Remembering our Friend Jim Fowler

On Behalf of the South Carolina Native Plant Society

On June 26, members of the Upstate Chapter were traveling to a meet-up point for a roadside botany field trip, when I received a very regrettable call that Jim Fowler was gone. My first response after a period of speechlessness, was “That can’t be right, he can’t be a day over 60!” We heard similar responses from all over that day.

But it was true, he has been taken from us at a very young, vital 74. And so, social media has been peppered with sorrowful posts from around the country. This will be an attempt to express our sorrow and the fond memories we in the South Carolina Native Plant Society have of Jim Fowler.

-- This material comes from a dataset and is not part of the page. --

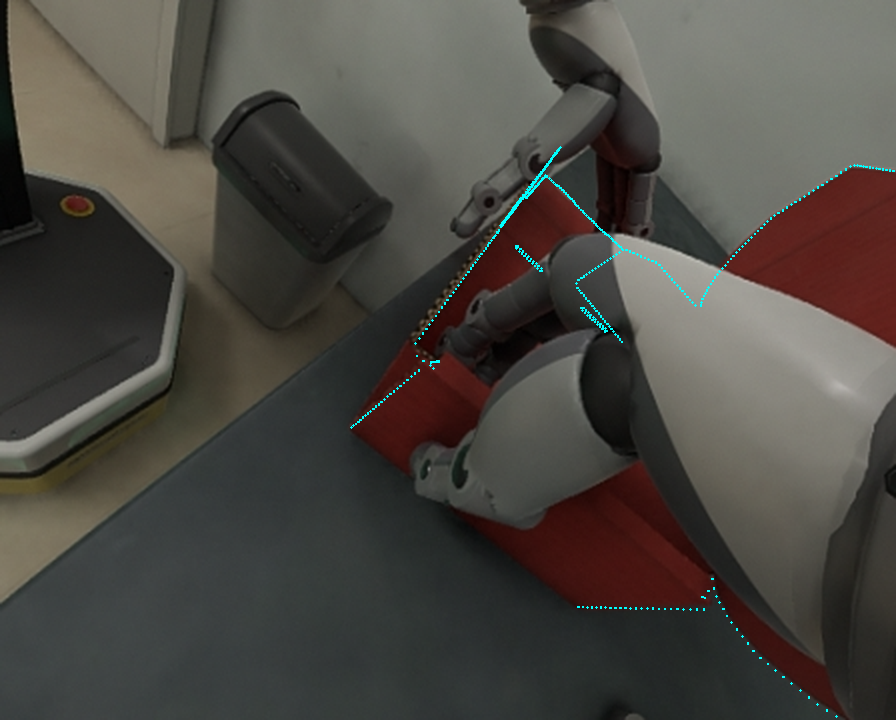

Jim and Walter were early joiners with SCNPS and were active from day one. At that time, we were engaged in native grass seed collections in all four districts of the Francis Marion-Sumter National Forest. We gathered Society volunteers and collected seeds from USFS roadsides and other country roadsides in the Piedmont and Coastal Plain. The Forest Service used these seeds to establish native plant plots in the various Districts. And, of course, Jim and Walter jumped on board!

On those expeditions, Jim would point out strange, beautiful plants on the roadside that he assured us were native orchid species. For many of us, orchids became much more than the flower you pinned to your prom date’s dress. We soon learned that Jim was very much an expert and avid pursuer of native orchid species. We saw beautiful photos in his PowerPoint presentations to our chapter groups and at our annual statewide Symposia. His field trips were well attended. We went out and bought numerous boxes of, and personal copies of, Wild Orchids Of South Carolina, A Popular Natural History, and also Orchids, Carnivorous Plants, and Other Wildflowers of the Green Swamp, North Carolina.

By then social media on the Internet was becoming very much a thing, and for better or worse (author comment), we joined up in droves. Here we learned that Jim, Walter, and friends were going out on many weekends hunting for, and photographing, native wildflowers, with emphasis on native orchids, apparently an obsession (smile) of Jim’s. Now, thanks to Jim’s passion for native orchids, there is a HUGE repository of beautiful photos and descriptive information on his blogs (https://jfowlerphotography.com/) , and on Facebook and Flickr. And we were so proud when the US Postal Service issued postage stamps bearing his orchid photographs.

Jim had a huge role in dismissing the impression that “native plants are weeds”. He was a sweet, personable guy to be with, or in an audience at one of his presentations. I challenge each reader to come up with an occasion when Jim had anything other than a smile on his face. His warm, approachable presence will be sorely missed in our midst, but we have his huge body of imparted knowledge to show us the way forward. Thank you, James Alexander Fowler! We love you like a brother!